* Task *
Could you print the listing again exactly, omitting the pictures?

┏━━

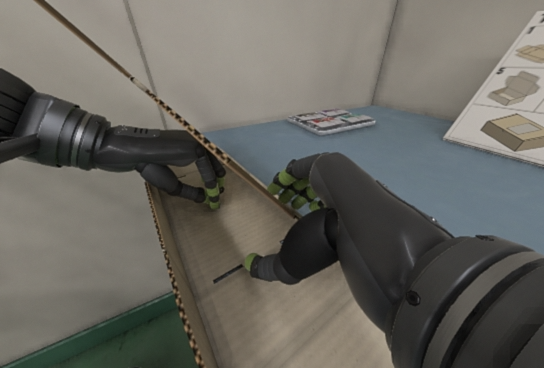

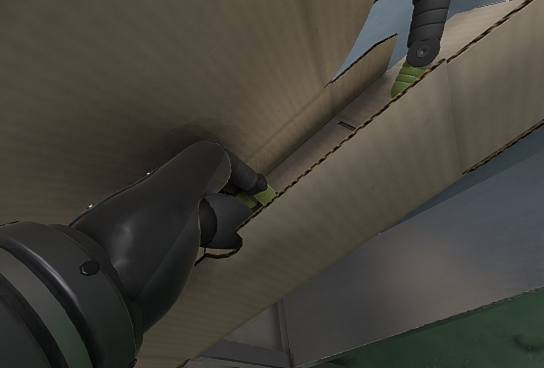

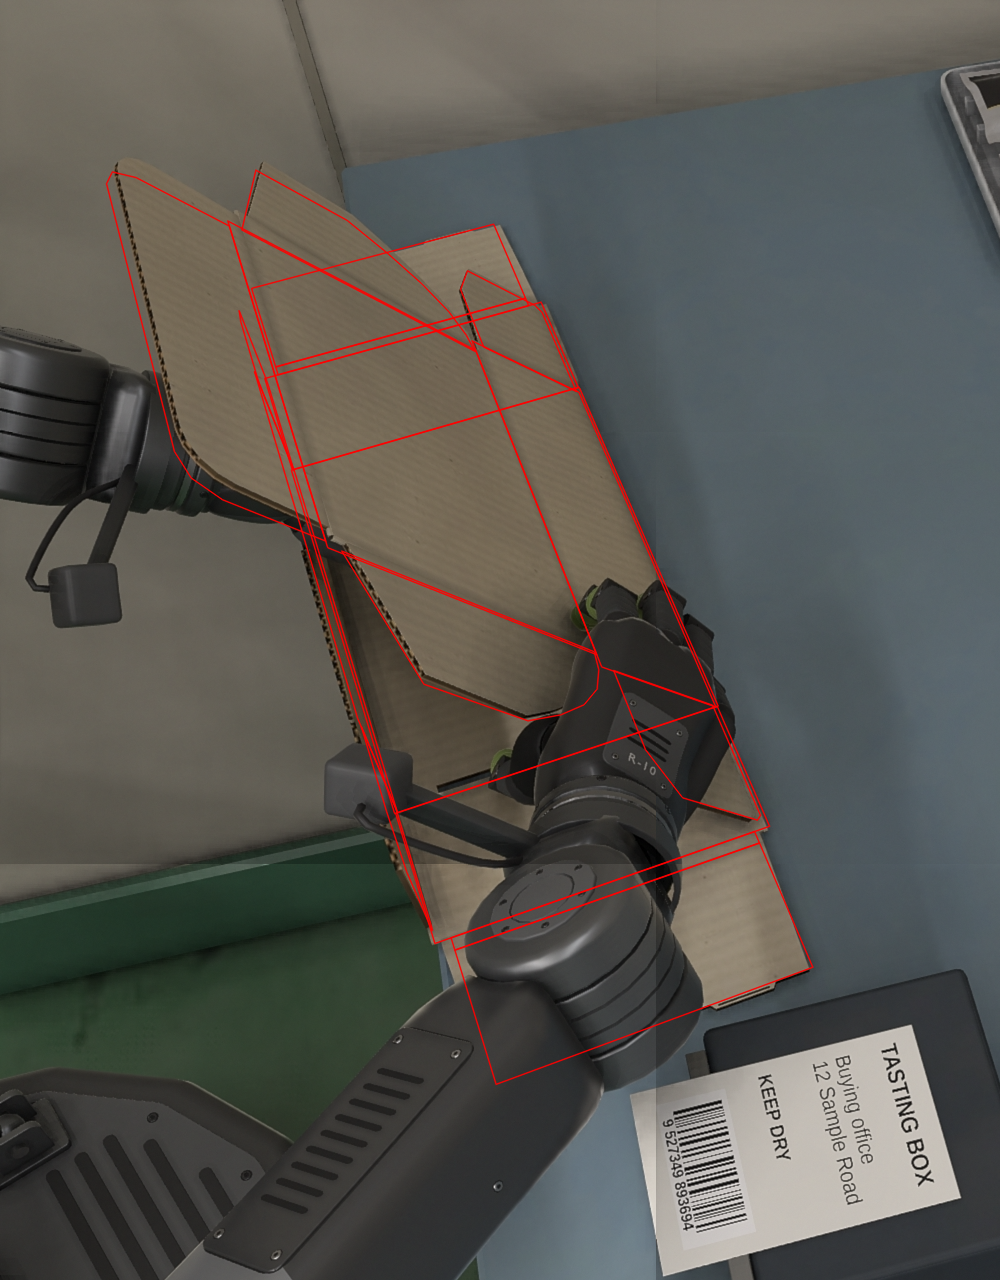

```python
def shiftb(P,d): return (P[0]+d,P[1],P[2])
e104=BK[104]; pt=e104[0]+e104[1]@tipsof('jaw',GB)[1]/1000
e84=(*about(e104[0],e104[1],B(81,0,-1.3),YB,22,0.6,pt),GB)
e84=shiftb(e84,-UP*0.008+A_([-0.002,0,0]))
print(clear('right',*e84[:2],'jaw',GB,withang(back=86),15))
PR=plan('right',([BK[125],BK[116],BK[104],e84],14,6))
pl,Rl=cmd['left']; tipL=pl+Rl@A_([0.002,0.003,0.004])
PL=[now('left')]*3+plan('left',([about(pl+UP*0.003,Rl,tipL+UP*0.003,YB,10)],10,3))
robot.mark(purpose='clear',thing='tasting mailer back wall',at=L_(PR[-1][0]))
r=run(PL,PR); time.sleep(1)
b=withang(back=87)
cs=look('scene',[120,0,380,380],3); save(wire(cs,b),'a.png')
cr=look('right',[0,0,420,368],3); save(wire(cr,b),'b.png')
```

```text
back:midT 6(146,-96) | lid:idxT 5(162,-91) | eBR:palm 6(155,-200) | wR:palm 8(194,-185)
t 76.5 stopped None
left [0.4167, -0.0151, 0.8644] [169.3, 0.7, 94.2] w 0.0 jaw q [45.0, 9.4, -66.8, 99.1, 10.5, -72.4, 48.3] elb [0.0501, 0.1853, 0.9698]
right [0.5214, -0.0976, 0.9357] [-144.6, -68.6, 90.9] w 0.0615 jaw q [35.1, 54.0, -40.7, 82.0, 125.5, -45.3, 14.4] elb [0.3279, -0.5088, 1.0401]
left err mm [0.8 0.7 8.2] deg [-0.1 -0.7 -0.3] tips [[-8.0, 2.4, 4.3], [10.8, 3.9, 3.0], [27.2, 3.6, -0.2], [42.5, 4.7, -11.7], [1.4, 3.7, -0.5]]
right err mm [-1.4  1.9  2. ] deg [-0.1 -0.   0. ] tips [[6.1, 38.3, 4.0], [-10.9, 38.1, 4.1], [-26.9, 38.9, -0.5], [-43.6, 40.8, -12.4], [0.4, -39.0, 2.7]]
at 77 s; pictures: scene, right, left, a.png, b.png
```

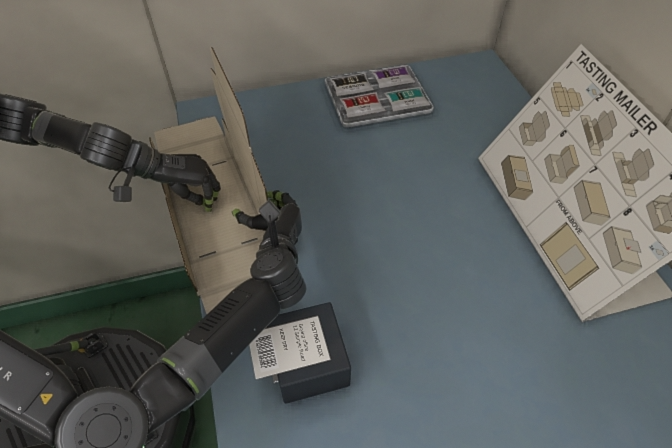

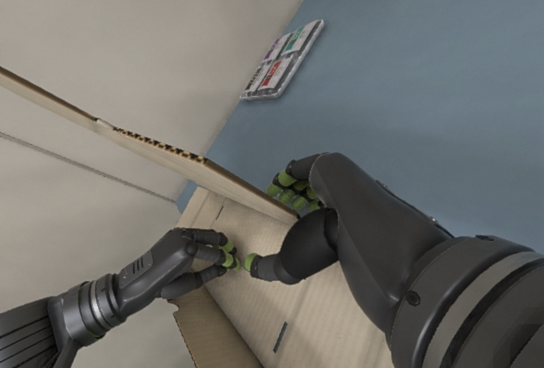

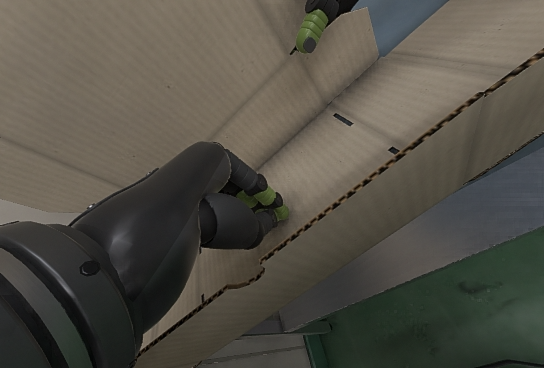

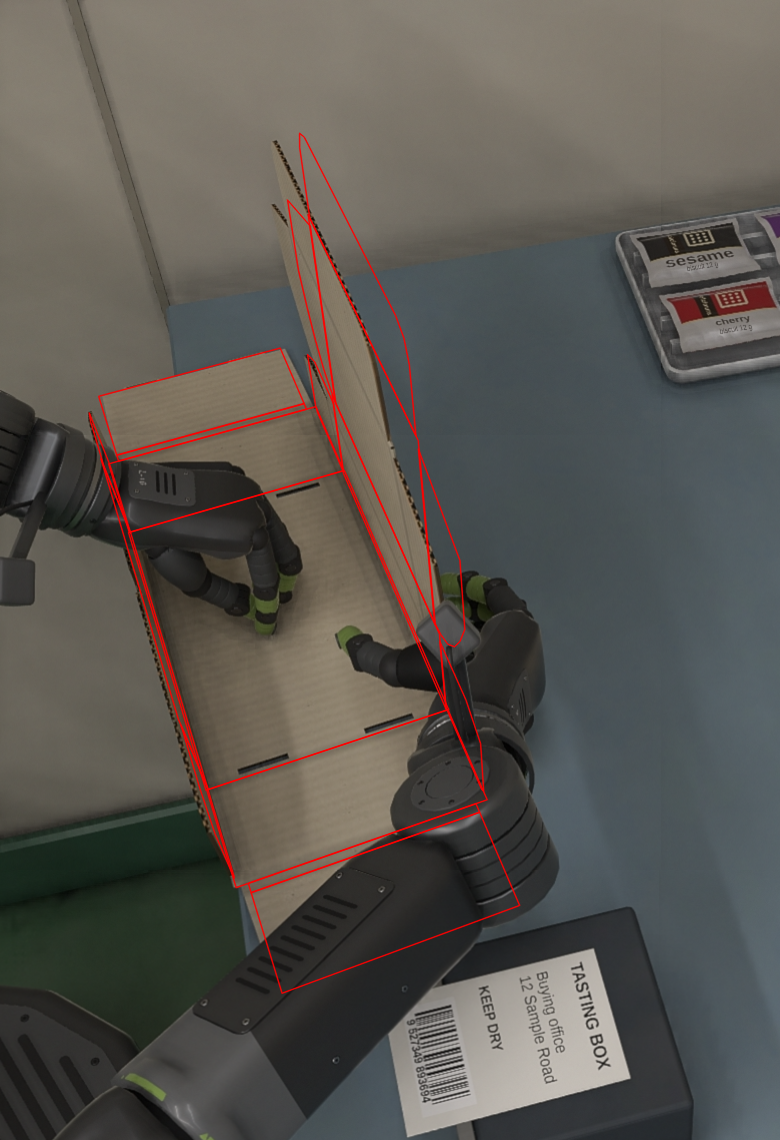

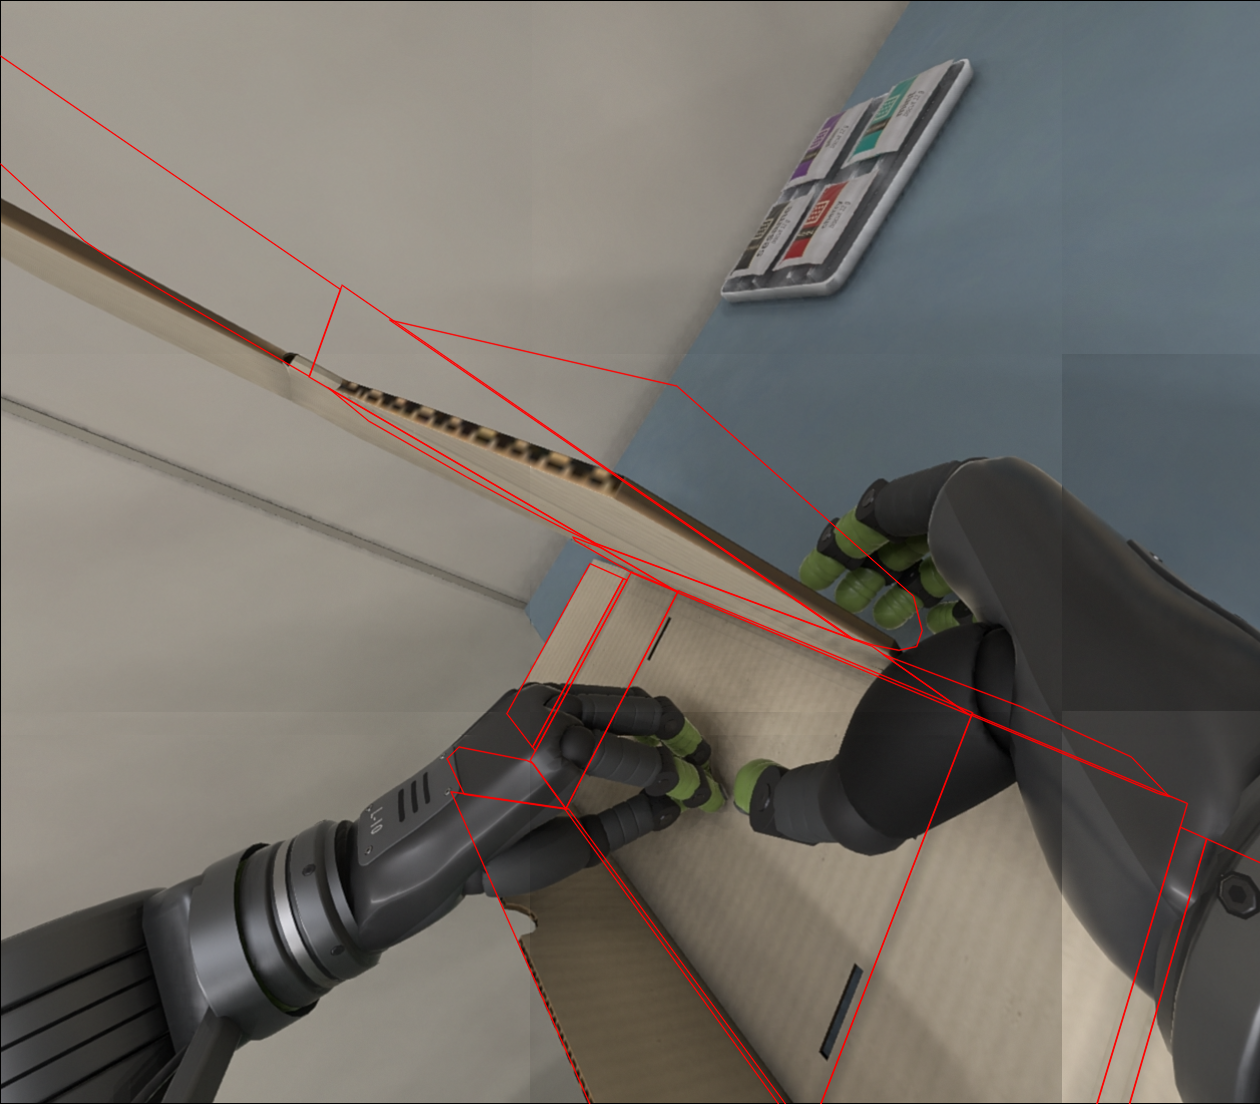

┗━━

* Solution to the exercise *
```python
def shiftb(P,d): return (P[0]+d,P[1],P[2])
e104=BK[104]; pt=e104[0]+e104[1]@tipsof('jaw',GB)[1]/1000
e84=(*about(e104[0],e104[1],B(81,0,-1.3),YB,22,0.6,pt),GB)
e84=shiftb(e84,-UP*0.008+A_([-0.002,0,0]))
print(clear('right',*e84[:2],'jaw',GB,withang(back=86),15))
PR=plan('right',([BK[125],BK[116],BK[104],e84],14,6))
pl,Rl=cmd['left']; tipL=pl+Rl@A_([0.002,0.003,0.004])
PL=[now('left')]*3+plan('left',([about(pl+UP*0.003,Rl,tipL+UP*0.003,YB,10)],10,3))
robot.mark(purpose='clear',thing='tasting mailer back wall',at=L_(PR[-1][0]))
r=run(PL,PR); time.sleep(1)
b=withang(back=87)
cs=look('scene',[120,0,380,380],3); save(wire(cs,b),'a.png')
cr=look('right',[0,0,420,368],3); save(wire(cr,b),'b.png')
```

```text
back:midT 6(146,-96) | lid:idxT 5(162,-91) | eBR:palm 6(155,-200) | wR:palm 8(194,-185)
t 76.5 stopped None
left [0.4167, -0.0151, 0.8644] [169.3, 0.7, 94.2] w 0.0 jaw q [45.0, 9.4, -66.8, 99.1, 10.5, -72.4, 48.3] elb [0.0501, 0.1853, 0.9698]
right [0.5214, -0.0976, 0.9357] [-144.6, -68.6, 90.9] w 0.0615 jaw q [35.1, 54.0, -40.7, 82.0, 125.5, -45.3, 14.4] elb [0.3279, -0.5088, 1.0401]
left err mm [0.8 0.7 8.2] deg [-0.1 -0.7 -0.3] tips [[-8.0, 2.4, 4.3], [10.8, 3.9, 3.0], [27.2, 3.6, -0.2], [42.5, 4.7, -11.7], [1.4, 3.7, -0.5]]
right err mm [-1.4  1.9  2. ] deg [-0.1 -0.   0. ] tips [[6.1, 38.3, 4.0], [-10.9, 38.1, 4.1], [-26.9, 38.9, -0.5], [-43.6, 40.8, -12.4], [0.4, -39.0, 2.7]]
at 77 s; pictures: scene, right, left, a.png, b.png
```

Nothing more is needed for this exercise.